= X.desktop =

Early user interface built on the X Window System

X.desktop version 3.5, as seen in a 1992 screen capture

X.desktop was an early desktop environment graphical user interface built on the X Window System. It was developed and sold during the late 1980s and early 1990s by IXI Limited, a British software house based in Cambridge. Versions of X.desktop were available for over 30 different UNIX operating system platforms and it was licensed to various vendors, including IBM, Compaq, Locus Computing Corporation, BiiN and Acorn Computers, the latter licensing it in 1988 for its future workstation products.

The "very first version" of X.desktop used Xlib, whereas version 1.3 (being the "first version seen by end users") used the Athena widget set. From version 2.0 ("the third major version") and onwards, the product was based on the Motif toolkit. This contrasted with one rival, Visix Software's Looking Glass, which continued to use its own proprietary graphical user interface toolkit instead of adopting Motif.

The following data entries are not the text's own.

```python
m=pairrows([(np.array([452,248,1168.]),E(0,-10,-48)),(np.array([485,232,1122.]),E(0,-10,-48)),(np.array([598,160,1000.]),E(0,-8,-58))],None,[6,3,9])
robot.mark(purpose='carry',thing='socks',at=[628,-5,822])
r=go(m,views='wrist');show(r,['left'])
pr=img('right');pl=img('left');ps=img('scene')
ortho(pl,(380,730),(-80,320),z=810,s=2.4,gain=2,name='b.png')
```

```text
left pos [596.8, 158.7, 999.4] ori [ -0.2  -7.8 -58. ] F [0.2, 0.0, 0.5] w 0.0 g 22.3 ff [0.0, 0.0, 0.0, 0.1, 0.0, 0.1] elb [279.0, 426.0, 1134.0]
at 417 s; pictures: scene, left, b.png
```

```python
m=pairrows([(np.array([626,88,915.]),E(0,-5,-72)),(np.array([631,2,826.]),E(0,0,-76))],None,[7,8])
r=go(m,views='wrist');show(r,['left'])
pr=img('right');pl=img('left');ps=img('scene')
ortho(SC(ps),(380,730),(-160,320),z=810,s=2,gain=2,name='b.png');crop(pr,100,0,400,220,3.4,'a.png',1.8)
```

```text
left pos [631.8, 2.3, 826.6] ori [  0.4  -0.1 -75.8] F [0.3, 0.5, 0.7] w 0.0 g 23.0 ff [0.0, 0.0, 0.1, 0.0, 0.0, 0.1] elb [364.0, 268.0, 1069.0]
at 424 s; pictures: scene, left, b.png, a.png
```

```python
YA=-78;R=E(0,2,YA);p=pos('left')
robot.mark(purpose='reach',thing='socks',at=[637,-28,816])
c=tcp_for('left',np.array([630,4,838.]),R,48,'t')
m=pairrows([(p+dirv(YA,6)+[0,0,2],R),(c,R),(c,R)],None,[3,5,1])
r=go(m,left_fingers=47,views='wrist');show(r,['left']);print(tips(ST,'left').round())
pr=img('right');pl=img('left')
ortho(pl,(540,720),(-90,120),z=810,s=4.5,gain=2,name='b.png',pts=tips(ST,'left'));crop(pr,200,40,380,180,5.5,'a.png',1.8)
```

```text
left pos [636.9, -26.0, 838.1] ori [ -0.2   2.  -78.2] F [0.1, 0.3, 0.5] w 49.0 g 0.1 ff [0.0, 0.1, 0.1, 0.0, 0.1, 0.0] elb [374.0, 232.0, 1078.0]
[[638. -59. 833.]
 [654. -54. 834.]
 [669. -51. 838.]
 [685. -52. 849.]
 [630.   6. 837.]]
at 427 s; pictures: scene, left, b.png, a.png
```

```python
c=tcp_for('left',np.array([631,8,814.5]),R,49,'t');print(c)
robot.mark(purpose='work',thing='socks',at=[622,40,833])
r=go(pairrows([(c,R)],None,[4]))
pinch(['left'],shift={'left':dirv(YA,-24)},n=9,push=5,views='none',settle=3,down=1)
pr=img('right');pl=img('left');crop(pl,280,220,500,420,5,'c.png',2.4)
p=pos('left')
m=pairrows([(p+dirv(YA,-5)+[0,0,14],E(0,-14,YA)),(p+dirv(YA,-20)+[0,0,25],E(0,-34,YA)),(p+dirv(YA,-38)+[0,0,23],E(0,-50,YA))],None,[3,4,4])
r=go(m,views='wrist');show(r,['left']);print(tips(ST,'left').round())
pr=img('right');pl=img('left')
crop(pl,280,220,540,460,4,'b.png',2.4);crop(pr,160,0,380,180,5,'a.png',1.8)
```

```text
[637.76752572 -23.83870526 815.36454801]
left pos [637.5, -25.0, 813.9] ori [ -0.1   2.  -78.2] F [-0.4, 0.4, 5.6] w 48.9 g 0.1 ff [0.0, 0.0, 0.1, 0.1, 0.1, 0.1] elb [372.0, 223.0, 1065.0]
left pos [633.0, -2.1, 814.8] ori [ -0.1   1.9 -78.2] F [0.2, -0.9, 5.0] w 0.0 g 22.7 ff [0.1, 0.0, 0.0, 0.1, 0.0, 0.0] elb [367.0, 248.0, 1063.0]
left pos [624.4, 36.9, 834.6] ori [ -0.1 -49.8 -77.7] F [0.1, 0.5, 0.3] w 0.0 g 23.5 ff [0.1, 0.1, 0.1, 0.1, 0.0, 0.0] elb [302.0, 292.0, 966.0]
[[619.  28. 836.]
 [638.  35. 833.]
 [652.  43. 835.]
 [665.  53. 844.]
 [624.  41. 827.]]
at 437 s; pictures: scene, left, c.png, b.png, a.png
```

X.desktop provided a user interface reminiscent of the Macintosh Finder, with the screen representing a desktop and with windows showing the contents of folders (or directories) in the filesystem. Such windows contained icons, each of which representing a file, folder or other filesystem object. Icons could be dragged outside windows (and thus onto the desktop itself) for convenient access in current and future login sessions. Double-clicking on icons initiated an open action on objects, with application programs typically being launched, although the nature of the action could be configured and multiple actions defined, such as the primary action for a text file being to open it in an editor, with a secondary action being to print the file. Icons could also be dropped onto other icons to initiate actions. For example, dropping a file icon onto a printer icon would initiate printing of the file. X.desktop was described as working "the way you'd expect a Unix/X application to work", seeking to represent the contents of the filesystem accurately.

Regarded as being aimed at users wanting "an easy-to-use, Macintosh-style graphical representation of a desktop", the product was highly configurable, although configuration activities were mostly aimed at experienced users or administrators who would set up environments for end-users or customers, and a dedicated configuration guide was provided to support such activities. The software required a minimum of 2 MB to 4 MB of RAM to function. It could be purchased for $495 for a single-user licence, with bulk prices available, but was also bundled with workstations from numerous vendors.

The IXI X.desktop with Panorama, running on top of SCO OpenServer

Later versions of X.desktop were often used in conjunction with IXI Panorama; a virtual desktop manager which had the ability to plot and manage a virtual space much greater than the physical space of the monitor itself.